City/county Digest

CITY/COUNTY DIGEST

May 12, 2006

Murder-case defendant hospitalized

A 24-year-old man whose trial was to start yesterday in the beating and strangulation of a 15-year-old Baltimore girl became ill and was taken to a hospital during jury selection, prosecutors said.

The murder trial of Terry Darrell Jones was in jeopardy last week when a judge ruled that prosecutors could not use crucial DNA evidence.

The judge narrowed her ruling Wednesday, and jury selection began yesterday.

After Jones became ill, the trial was delayed until today, and it may be further postponed if he has not recovered, prosecutors said.

Julie Bykowicz

Baltimore: Drug case

Grasonville man gets 17 1/2 -year sentence

A federal judge in Baltimore yesterday sentenced a 54-year- old Queen Anne's County man to 17 1/2 years in prison for conspiracy to distribute crack cocaine.

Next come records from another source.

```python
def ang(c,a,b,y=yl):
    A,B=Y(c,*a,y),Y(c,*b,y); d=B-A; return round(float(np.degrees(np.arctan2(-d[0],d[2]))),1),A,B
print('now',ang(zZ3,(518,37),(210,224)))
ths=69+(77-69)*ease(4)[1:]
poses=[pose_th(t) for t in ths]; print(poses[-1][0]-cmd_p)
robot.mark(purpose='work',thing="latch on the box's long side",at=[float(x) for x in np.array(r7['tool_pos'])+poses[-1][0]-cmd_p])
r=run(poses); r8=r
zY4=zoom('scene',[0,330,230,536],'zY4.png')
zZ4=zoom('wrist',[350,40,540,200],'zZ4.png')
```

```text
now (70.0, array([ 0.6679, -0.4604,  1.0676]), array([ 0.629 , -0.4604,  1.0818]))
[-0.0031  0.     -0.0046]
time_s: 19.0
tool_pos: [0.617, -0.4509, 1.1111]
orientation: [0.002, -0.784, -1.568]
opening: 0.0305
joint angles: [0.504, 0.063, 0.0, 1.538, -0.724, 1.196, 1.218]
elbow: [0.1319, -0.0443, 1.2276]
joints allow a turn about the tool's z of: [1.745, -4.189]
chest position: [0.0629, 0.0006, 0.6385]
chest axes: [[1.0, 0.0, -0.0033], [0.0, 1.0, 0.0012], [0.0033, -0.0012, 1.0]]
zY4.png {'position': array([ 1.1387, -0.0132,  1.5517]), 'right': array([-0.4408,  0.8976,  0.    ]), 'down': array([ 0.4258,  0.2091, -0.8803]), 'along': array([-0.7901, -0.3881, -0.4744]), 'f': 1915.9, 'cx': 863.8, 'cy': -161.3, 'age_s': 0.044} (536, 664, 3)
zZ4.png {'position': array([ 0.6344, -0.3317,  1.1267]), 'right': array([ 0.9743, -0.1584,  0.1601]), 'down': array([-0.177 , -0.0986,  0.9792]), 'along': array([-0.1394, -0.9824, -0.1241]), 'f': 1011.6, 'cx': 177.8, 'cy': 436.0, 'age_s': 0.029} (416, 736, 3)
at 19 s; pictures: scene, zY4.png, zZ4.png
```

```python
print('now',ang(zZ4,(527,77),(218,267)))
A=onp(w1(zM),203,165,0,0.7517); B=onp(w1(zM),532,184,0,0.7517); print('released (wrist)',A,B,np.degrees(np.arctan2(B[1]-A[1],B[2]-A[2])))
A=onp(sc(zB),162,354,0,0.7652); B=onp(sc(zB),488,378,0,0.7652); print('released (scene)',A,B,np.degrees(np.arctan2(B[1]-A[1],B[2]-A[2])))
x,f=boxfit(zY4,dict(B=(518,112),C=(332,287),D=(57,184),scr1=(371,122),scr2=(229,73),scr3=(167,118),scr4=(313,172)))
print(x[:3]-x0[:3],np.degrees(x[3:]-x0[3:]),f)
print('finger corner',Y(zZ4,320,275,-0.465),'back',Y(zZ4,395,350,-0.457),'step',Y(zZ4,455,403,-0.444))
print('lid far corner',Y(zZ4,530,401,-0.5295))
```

Donald Rayfield Handy of Grasonville pleaded guilty to drug charges Feb. 1. Authorities said Handy provided crack cocaine to a confidential informant in 2004 and 2005.

During a search of Handy's home Feb. 4, 2005, law enforcement officials said they found a number of small bags containing about 275 grams of crack cocaine, approximately $3,500 folded and bound with rubber bands, digital scales and three rifles.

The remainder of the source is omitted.